On the other side, a piece of education or product that works for a range of ages should be tailored to women. Because that’s your common factor. 25 and 65-year old women both fit a demographic.

Woman at Dual-Screen Computer

And why tailor to women rather than men? Because, once again, women make the buying decisions. Convincing men a certain razor is better might make them buy it.

More likely, the marketing will inspire them to ask their wife to buy it (or she’ll notice and get it on her own). And we’re not even talking about same-sex or cohabitation living arrangements.

Marketing At Your Credit Union

How does this relate to your credit union’s marketing and outreach strategies? It means going back to your mission. Again.

Take a look at your About Us or Why We Exist page. What does it present?

Circle of Hands and Feet

Most likely, it teaches you about a destination that people trust and rely upon for:

  • Sound financial advice
  • Tools to help simplify a variety of life stages
  • Efforts to boost the economic well-being of members

That sure sounds like stuff you’d want to present to the financial decision-maker of a household. Which means, your message is already solid. The change needs to come in how you convey it.

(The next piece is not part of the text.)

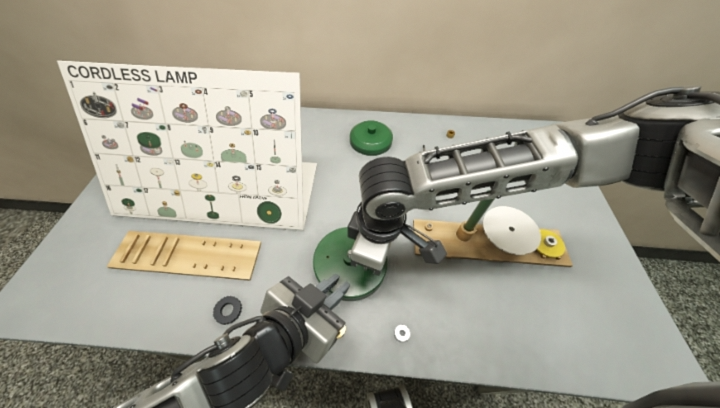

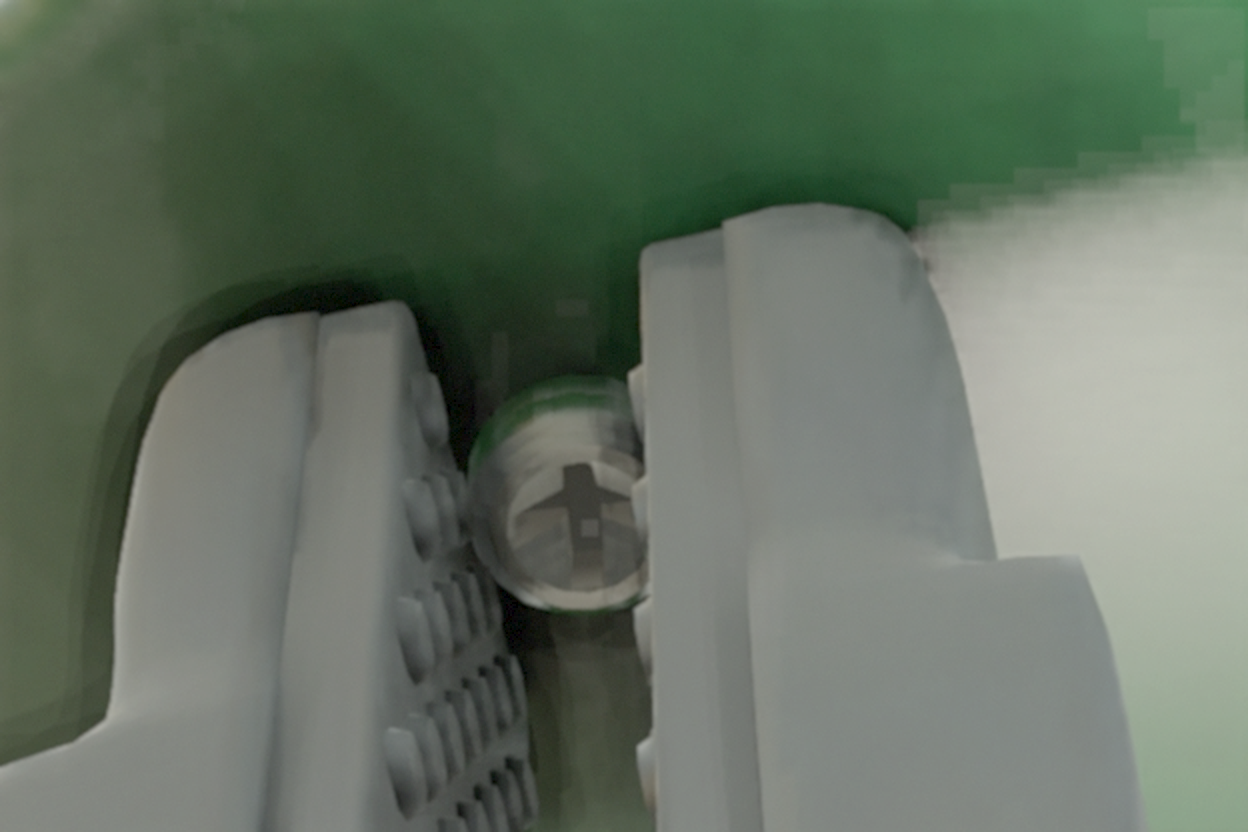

Take a look at what TrueCar did. Then look at Airbnb. Even Bank of America. What do they all have in common? Authenticity. Personality. Experience.

You don’t have to do a full rebrand to reap the benefits of this focus. Of course, when you do that, make sure it resonates!

Your goal, as you’ve read from me for years, is what it’s always been: Aim to best fulfill your mission. And communicating that in a way others grasp is a win for everyone.

So, women, what do you want? Because that’s your best marketing question to ask now.